Soportes Refractarios
Variedad de soportes
Sobre Soportes Refractarios
Los soportes refractarios constituyen una herramienta fundamental en el taller de todo ceramista, ya que son los elementos diseñados para sostener, organizar y optimizar el espacio dentro del horno durante la quema. Fabricados con materiales capaces de soportar choques térmicos extremos y temperaturas elevadas sin deformarse ni fundirse, estos accesorios garantizan que las piezas de arcilla y esmalte se horneen de manera uniforme y segura. Su función principal no solo es multiplicar la capacidad de carga del horno aprovechando la altura mediante estanterías móviles, sino también evitar que los esmaltes fundidos entren en contacto directo con las placas del horno o que las piezas se adhieran entre sí durante los procesos de cocción.
Existe una amplia variedad de soportes adaptados a las diferentes necesidades del proceso cerámico. Entre los más comunes se encuentran los pilotes o columnas refractarias, que se utilizan para regular la altura entre las placas del horno, permitiendo crear múltiples niveles de carga.
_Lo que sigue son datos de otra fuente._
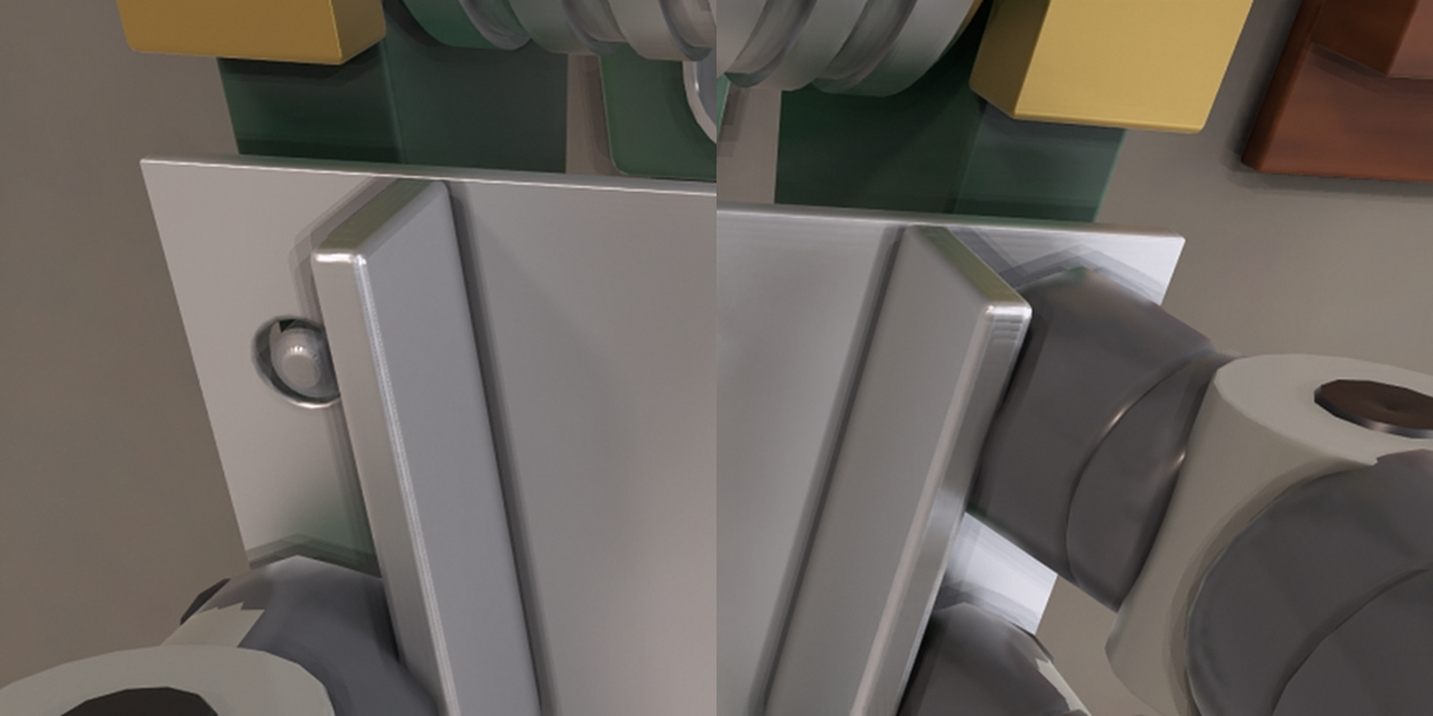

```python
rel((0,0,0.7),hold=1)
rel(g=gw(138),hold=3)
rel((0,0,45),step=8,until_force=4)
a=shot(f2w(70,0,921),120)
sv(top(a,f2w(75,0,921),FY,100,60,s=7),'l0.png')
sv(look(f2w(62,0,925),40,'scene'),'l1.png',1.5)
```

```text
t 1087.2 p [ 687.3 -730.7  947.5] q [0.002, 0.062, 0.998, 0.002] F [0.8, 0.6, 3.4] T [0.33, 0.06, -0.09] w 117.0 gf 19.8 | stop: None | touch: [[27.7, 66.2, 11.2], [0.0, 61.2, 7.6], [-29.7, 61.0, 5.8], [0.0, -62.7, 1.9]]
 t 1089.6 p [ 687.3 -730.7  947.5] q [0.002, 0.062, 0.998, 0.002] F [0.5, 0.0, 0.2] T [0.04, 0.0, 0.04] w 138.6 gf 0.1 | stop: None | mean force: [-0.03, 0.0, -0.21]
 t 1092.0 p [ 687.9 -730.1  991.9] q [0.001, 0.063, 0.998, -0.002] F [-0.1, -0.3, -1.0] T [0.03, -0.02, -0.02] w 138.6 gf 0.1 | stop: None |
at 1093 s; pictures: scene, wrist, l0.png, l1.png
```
También se destacan los soportes tipo percha o trípodes, conocidos popularmente como tetones o estrellas, diseñados con puntas mínimas de contacto para sostener piezas esmaltadas por completo en su base, minimizando las marcas posteriores. Asimismo, existen soportes específicos para vajilla, azulejos y cuentas de joyería, cada uno pensado para maximizar la circulación del calor y asegurar la estabilidad de las piezas según su morfología y peso.
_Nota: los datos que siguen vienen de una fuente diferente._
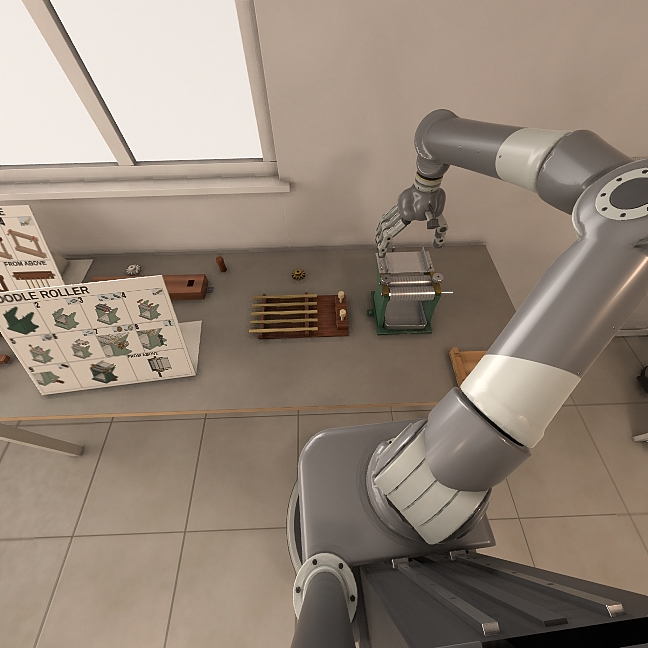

Para quienes se inician en la cerámica, se recomienda comenzar con un conjunto básico de pilotes de diferentes alturas y algunas placas refractarias estándar, priorizando siempre la estabilidad en el armado de las columnas. A medida que el ceramista avanza hacia un nivel profesional o de producción seriada, se vuelve indispensable incorporar soportes especializados para optimizar cada centímetro cúbico del horno y reducir el consumo energético. La elección del soporte adecuado no solo preserva la vida útil de las resistencias y del revestimiento del horno, sino que también previene accidentes costosos, asegurando que cada horneada sea eficiente y exitosa.